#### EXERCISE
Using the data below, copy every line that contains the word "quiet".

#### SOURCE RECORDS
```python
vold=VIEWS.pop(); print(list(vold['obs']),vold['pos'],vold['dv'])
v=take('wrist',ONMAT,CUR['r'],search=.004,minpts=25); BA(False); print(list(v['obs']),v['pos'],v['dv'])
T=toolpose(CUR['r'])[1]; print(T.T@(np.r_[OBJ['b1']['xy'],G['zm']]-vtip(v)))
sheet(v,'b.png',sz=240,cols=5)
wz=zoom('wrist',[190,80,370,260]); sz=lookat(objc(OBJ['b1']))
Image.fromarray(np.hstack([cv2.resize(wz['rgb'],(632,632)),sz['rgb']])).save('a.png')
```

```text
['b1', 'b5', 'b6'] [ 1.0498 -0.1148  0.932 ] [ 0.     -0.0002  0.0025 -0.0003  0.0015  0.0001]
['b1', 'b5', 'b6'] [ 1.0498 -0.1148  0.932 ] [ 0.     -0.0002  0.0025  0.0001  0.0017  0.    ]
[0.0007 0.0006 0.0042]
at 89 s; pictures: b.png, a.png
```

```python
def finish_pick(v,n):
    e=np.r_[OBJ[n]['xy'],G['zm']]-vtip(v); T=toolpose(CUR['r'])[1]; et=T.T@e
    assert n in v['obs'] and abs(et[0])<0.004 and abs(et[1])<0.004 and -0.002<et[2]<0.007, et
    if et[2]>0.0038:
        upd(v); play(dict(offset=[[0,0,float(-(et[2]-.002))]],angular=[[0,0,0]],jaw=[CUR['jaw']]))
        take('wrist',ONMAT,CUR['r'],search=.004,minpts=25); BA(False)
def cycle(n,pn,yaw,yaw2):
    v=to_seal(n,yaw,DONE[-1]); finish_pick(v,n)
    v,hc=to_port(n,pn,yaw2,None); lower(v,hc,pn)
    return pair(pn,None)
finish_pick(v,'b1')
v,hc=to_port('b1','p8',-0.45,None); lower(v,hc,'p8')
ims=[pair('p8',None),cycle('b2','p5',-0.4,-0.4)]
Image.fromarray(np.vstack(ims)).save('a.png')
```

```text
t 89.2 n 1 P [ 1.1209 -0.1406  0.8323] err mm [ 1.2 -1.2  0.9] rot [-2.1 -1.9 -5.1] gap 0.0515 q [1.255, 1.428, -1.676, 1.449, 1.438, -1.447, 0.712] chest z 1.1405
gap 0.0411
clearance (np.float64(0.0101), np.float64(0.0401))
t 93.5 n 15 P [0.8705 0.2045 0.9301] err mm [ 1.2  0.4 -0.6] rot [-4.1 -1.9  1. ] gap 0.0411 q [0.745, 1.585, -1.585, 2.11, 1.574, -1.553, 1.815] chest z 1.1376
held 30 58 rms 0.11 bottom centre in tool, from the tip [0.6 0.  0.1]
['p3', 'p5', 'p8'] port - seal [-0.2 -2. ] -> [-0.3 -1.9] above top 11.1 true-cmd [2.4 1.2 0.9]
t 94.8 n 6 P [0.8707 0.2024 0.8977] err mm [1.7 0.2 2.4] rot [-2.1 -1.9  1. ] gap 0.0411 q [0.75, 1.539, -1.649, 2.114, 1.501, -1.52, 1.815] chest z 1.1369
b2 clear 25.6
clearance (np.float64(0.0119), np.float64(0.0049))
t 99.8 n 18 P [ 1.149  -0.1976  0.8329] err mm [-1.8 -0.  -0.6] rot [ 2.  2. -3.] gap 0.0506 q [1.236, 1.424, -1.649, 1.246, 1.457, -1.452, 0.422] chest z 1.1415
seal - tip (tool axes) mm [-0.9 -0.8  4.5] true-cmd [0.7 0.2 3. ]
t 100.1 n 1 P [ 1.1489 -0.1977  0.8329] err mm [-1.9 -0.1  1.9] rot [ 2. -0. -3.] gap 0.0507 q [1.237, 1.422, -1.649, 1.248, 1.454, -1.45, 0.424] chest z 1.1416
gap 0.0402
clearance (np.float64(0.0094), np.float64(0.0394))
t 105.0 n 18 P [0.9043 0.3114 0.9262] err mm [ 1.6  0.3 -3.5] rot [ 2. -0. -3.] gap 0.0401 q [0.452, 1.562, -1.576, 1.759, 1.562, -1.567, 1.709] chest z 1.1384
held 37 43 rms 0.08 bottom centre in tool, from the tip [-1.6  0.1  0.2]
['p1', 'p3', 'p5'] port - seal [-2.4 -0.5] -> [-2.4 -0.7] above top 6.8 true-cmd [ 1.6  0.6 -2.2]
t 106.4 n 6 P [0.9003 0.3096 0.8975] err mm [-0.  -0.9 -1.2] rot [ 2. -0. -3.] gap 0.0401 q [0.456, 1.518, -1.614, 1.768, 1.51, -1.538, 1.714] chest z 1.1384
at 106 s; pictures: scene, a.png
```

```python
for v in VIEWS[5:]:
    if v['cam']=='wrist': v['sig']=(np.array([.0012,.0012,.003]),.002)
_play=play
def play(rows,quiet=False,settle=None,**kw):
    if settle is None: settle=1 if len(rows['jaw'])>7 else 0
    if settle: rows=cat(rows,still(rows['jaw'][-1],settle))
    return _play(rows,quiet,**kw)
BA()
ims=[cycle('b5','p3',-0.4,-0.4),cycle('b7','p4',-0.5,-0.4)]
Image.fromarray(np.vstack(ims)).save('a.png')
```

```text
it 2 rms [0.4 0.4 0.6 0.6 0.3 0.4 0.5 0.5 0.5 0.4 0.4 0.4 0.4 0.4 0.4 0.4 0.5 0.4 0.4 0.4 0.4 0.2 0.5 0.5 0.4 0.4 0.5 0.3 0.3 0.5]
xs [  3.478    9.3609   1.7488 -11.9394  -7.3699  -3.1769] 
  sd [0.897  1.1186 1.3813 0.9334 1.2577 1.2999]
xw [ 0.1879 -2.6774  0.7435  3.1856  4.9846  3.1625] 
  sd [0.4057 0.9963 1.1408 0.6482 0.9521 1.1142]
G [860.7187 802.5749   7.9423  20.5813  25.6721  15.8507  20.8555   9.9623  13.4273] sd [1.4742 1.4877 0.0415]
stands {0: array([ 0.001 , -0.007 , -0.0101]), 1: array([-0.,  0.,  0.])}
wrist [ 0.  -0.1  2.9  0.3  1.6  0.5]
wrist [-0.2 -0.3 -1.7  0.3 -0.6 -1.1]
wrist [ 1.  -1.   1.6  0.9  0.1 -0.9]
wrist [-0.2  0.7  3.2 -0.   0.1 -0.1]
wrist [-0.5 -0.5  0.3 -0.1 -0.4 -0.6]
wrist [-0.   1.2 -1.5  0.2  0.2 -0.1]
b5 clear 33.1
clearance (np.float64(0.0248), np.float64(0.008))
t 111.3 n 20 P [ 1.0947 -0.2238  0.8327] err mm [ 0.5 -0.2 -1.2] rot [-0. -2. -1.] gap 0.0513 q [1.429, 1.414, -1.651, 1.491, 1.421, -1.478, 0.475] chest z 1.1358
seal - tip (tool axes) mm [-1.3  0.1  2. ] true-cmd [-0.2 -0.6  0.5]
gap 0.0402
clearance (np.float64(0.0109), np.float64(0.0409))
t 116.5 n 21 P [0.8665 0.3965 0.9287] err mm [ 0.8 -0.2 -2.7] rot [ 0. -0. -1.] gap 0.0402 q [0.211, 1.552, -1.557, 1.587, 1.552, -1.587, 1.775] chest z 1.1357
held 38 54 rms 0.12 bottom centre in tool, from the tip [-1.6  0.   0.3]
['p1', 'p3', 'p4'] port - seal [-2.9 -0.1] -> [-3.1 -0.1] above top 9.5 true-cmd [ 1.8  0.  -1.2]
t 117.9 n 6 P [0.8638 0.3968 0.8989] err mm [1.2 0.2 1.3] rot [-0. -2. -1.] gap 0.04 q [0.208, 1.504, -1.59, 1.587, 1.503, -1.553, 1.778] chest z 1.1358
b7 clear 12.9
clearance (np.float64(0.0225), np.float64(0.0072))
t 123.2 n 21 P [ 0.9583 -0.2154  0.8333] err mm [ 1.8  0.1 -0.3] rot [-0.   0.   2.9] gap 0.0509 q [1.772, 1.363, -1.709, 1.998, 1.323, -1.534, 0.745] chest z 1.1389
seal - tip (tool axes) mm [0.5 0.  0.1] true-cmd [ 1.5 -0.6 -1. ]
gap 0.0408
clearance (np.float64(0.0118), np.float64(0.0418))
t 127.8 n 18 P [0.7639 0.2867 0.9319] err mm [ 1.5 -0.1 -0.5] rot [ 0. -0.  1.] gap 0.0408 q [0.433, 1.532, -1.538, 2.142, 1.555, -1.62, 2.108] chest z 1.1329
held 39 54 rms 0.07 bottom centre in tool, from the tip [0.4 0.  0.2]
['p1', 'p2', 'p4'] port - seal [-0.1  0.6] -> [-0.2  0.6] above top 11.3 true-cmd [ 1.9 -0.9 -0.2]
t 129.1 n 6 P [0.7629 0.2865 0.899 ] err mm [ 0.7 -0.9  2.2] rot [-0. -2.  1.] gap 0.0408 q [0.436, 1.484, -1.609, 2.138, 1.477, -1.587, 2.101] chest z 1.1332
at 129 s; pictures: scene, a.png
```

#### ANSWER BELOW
def play(rows,quiet=False,settle=None,**kw):
    return _play(rows,quiet,**kw)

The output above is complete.